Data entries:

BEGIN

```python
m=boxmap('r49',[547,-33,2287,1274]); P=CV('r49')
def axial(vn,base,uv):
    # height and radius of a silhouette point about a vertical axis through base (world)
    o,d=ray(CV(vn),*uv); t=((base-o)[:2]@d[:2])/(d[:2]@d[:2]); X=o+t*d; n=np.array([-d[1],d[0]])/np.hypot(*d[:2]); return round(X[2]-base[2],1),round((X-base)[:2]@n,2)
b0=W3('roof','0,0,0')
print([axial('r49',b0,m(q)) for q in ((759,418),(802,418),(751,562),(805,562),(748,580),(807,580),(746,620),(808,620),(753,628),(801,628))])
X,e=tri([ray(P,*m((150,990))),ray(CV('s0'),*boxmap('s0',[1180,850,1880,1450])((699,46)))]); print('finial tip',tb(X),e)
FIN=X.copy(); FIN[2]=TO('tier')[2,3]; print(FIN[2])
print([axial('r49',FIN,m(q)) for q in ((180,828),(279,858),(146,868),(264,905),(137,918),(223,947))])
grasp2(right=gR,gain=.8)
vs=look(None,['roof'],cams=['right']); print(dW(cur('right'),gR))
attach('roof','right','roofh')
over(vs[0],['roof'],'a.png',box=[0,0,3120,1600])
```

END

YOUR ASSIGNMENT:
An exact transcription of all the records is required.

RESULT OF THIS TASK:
```python
m=boxmap('r49',[547,-33,2287,1274]); P=CV('r49')
def axial(vn,base,uv):
    # height and radius of a silhouette point about a vertical axis through base (world)
    o,d=ray(CV(vn),*uv); t=((base-o)[:2]@d[:2])/(d[:2]@d[:2]); X=o+t*d; n=np.array([-d[1],d[0]])/np.hypot(*d[:2]); return round(X[2]-base[2],1),round((X-base)[:2]@n,2)
b0=W3('roof','0,0,0')
print([axial('r49',b0,m(q)) for q in ((759,418),(802,418),(751,562),(805,562),(748,580),(807,580),(746,620),(808,620),(753,628),(801,628))])
X,e=tri([ray(P,*m((150,990))),ray(CV('s0'),*boxmap('s0',[1180,850,1880,1450])((699,46)))]); print('finial tip',tb(X),e)
FIN=X.copy(); FIN[2]=TO('tier')[2,3]; print(FIN[2])
print([axial('r49',FIN,m(q)) for q in ((180,828),(279,858),(146,868),(264,905),(137,918),(223,947))])
grasp2(right=gR,gain=.8)
vs=look(None,['roof'],cams=['right']); print(dW(cur('right'),gR))
attach('roof','right','roofh')
over(vs[0],['roof'],'a.png',box=[0,0,3120,1600])
```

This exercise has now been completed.